When I reported on such transplants for a feature in 2012, some immunologists mentioned to me that PERVs were a somewhat hypothetical concern. ... My sense is that the PERV-less pigs are remarkable less as a source of organs and more as testament to the power of CRISPR.

Undo Buttons

VICE Media’s Motherboard helped to extend the metaphor of genome editing, covering developments in CRISPR gene drives to produce a so-called “undo button.” The article highlighted bioethicist Art Caplan’s advice that:

 

 

Regulations should require the development of methods to halt the effects of edited insects or animals should they prove harmful to other organisms, the environment, or humans.

But while cmd+Z patents may be on the horizon, most observers agree that the off-target effects of CRISPR remain a significant obstacle. Unfortunately, some researchers and media commentators seem to be relying on an as-yet unseen deus ex machina to resolve all of the potential consequences of a technology whose effects are far from completely understood.

 

 

Ethical, Legal, Social Implications?

And so the sine wave of CRISPR hype, speculative applications, and Twitter-shattering developments has continued these past weeks. The policy debate about how to regulate genome editing also continues, though it often seems to be monopolized by the same few voices.

The Associated Press made a pass at discussing ethics on October 9 under the headline Gene editing: Research spurs debate over promise vs. ethics. The story quoted scientists heavily invested in CRISPR research, in varying degrees of cautious stances. "We need to try to get the balance right," Jennifer Doudna told AP, while George Daley remarked “this isn't a conversation on a cloud,” emphasizing the drive to “move this forward” from families who seek treatment for rare genetic diseases.
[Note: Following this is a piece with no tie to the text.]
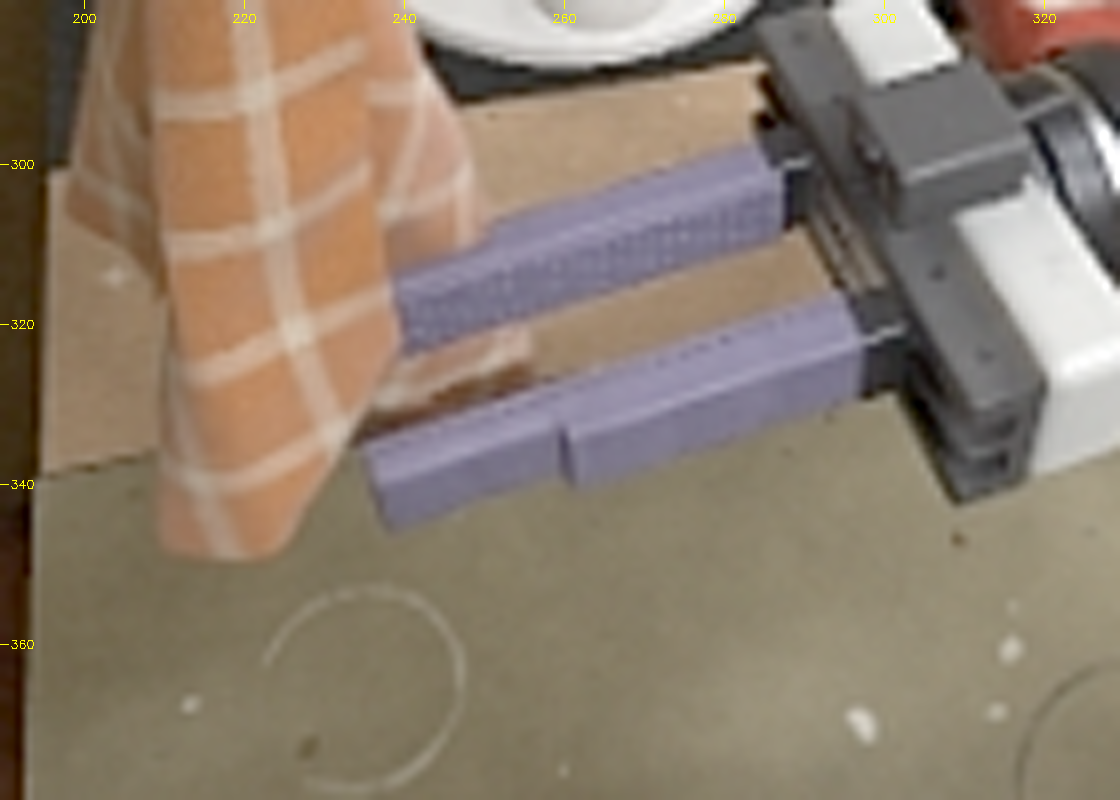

But in the National Academies’ October 5 “public information session,” Daley emphasized the need to draw the line between “permissible and nonpermissible applications” for CRISPR, clarifying that he was not implying that George Church’s list of protective alleles for germline enhancement would qualify as “permissible.”

Canvassing the social concerns at issue, UNESCO updated its report on the human genome, recommending a moratorium on editing the human germline and that somatic CRISPR interventions be used “only for preventive, diagnostic or therapeutic reasons.” Kings College bioethicists Silvia Camporesi and Lara Marks responded quickly and bizarrely, calling the UNESCO suggestion “undemocratic” and a rehash of “old arguments.” In fact, UNESCO’s concerns — justice, access, the human genome as commons, and the potential for a renewed form of eugenics — deserve the global public’s full attention as we weigh the benefits and risks, known and unforeseeable, of germline intervention into human DNA amid the commercial and political dynamics of rapidly advancing biotechnology.

We have yet to see any real plans for a publically inclusive democratic debate (not like that one) that fully engages the host of social and ethical issues that genome editing manifests.